Di bawah kepemimpinannya, Padang berkali-kali meraih Adipura berkat kebersihan dan kerapian kota. Ia dikenal turun langsung memeriksa drainase, taman kota, hingga TPS. Bagi Fauzi, kebersihan bukan sekadar estetika  tetapi cermin akhlak masyarakat.

30 September 2009: Ketika Padang Runtuh, Pemimpinnya Berdiri

Tak ada ujian yang lebih berat bagi Fauzi selain gempa besar 7,6 SR yang mengguncang Padang pada 30 September 2009.

Gedung runtuh. Jalan retak. Ribuan orang terjebak. Kota lumpuh.

Namun di tengah kepanikan itu, warga melihat sosok yang berlari dari satu lokasi ke lokasi lain  memberi instruksi, menenangkan warga, memimpin evakuasi: Fauzi Bahar.

Ia tak pulang berhari-hari, tidur di posko bencana, makan seadanya bersama relawan. Banyak warga mengakui, kepemimpinan Fauzi di masa genting itu adalah momen yang membuat mereka menghormatinya sebagai true leader.

Kalau pemimpinnya panik, rakyatnya akan runtuh.
Itu kalimat yang sering ia ulang setelah peristiwa itu.

Pemimpin Tegas yang Tak Takut Kontroversi

Fauzi bukan pemimpin yang mencari aman. Ia berani mengambil kebijakan yang menurutnya benar, meski tak populer. Ketegasannya sering disalahartikan sebagai keras, padahal di baliknya ia ingin menjaga tatanan sosial dan moral kota.

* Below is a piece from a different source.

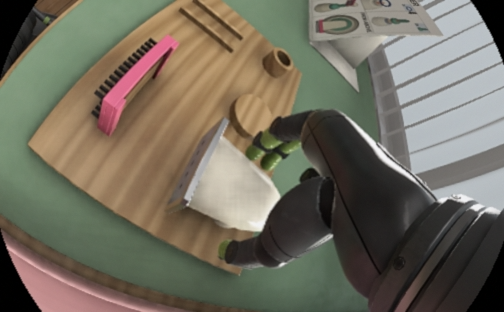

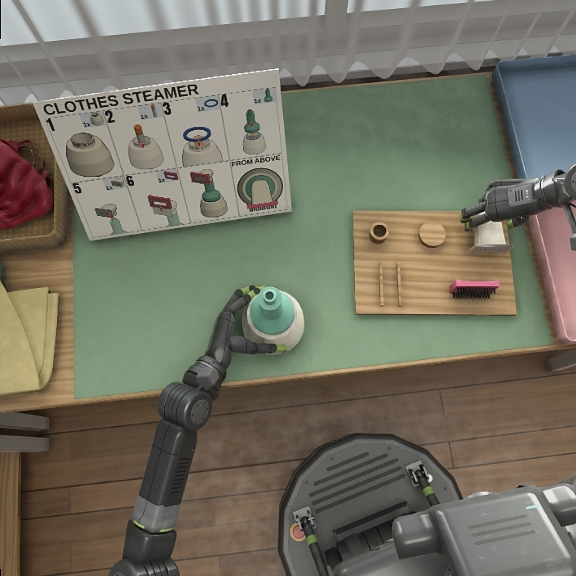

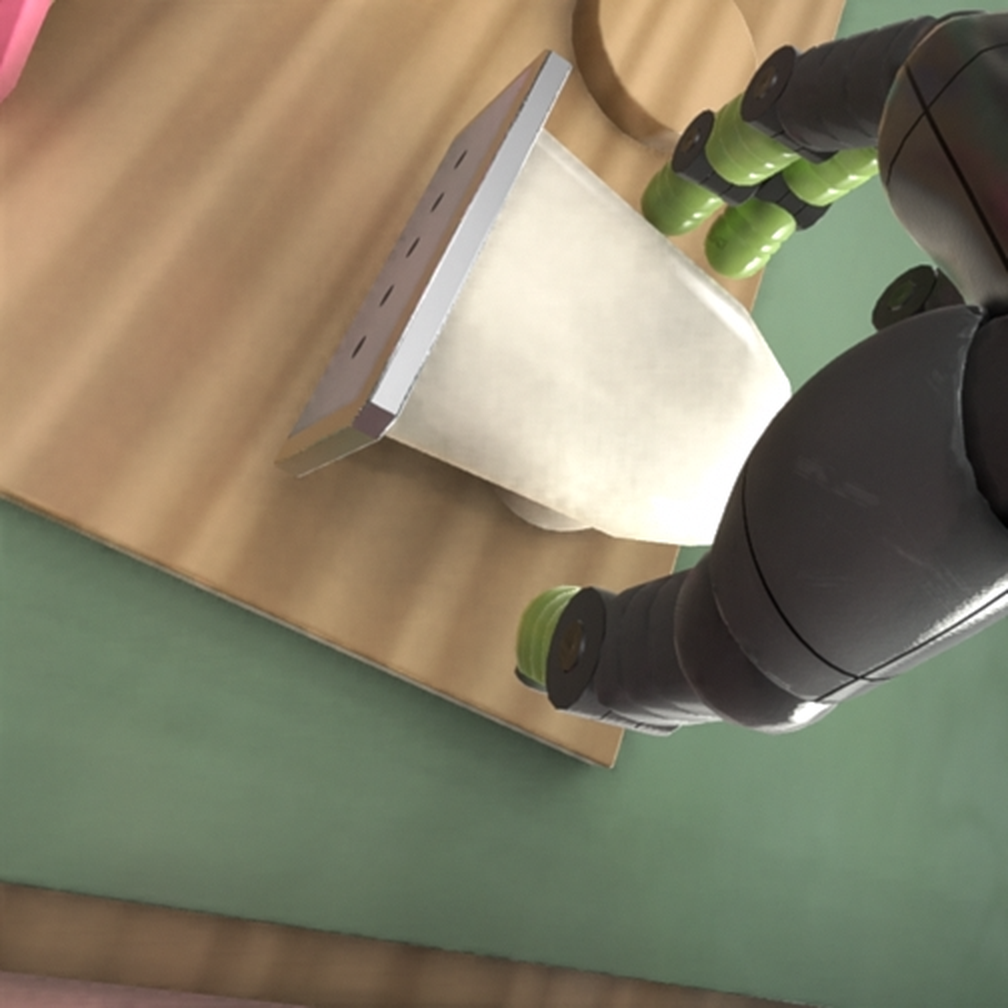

Orang-orang terdekat menyebut Fauzi sebagai figur yang kuat, tetapi lembut ketika berhadapan dengan rakyat kecil. Ia mudah marah ketika melihat ketidakdisiplinan, namun cepat luluh ketika melihat kesedihan warga.

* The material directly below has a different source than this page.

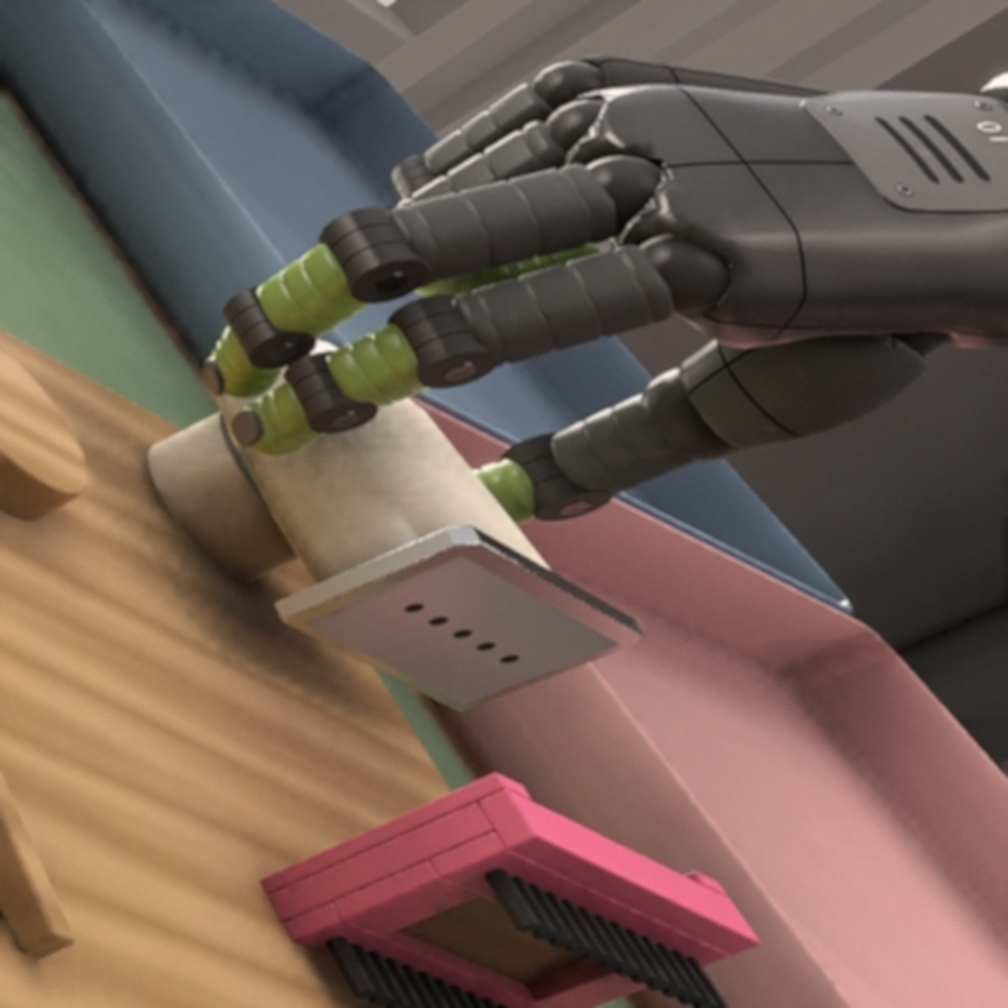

Setelah Tak Lagi Menjabat: Tetap Mengabdi

Meski tak lagi duduk di kursi Wali Kota, Fauzi Bahar tak pernah meninggalkan masyarakat. Ia tetap aktif:

  • Ketua LKAAM Sumatera Barat, lembaga adat tertinggi di Ranah Minang
  • Ketua Umum PB PGAI, wadah para guru agama Islam
  • Tokoh NasDem yang sering diundang untuk memberi ceramah, kuliah umum, dan pelatihan kepemimpinan

Ia memilih tetap dekat dengan masyarakat ketimbang tenggelam dalam hiruk-pikuk politik pusat.

Warisan Fauzi Bahar: Padang yang Lebih Religius dan Tangguh

Warisan terbesar Fauzi bukanlah gedung atau monumen. Tetapi nilai, disiplin, dan semangat religius yang ia tanamkan selama satu dekade kepemimpinannya.

Bagi sebagian warga, Fauzi adalah pemimpin yang “datang dari laut” namun mampu masuk ke jantung masyarakat Padang. Ia meninggalkan jejak bahwa pemimpin sejati bukanlah ia yang duduk paling tinggi, tetapi ia yang berdiri paling depan ketika rakyat membutuhkan.

Pemimpin itu bukan soal jabatan, tapi soal ketulusan melayani.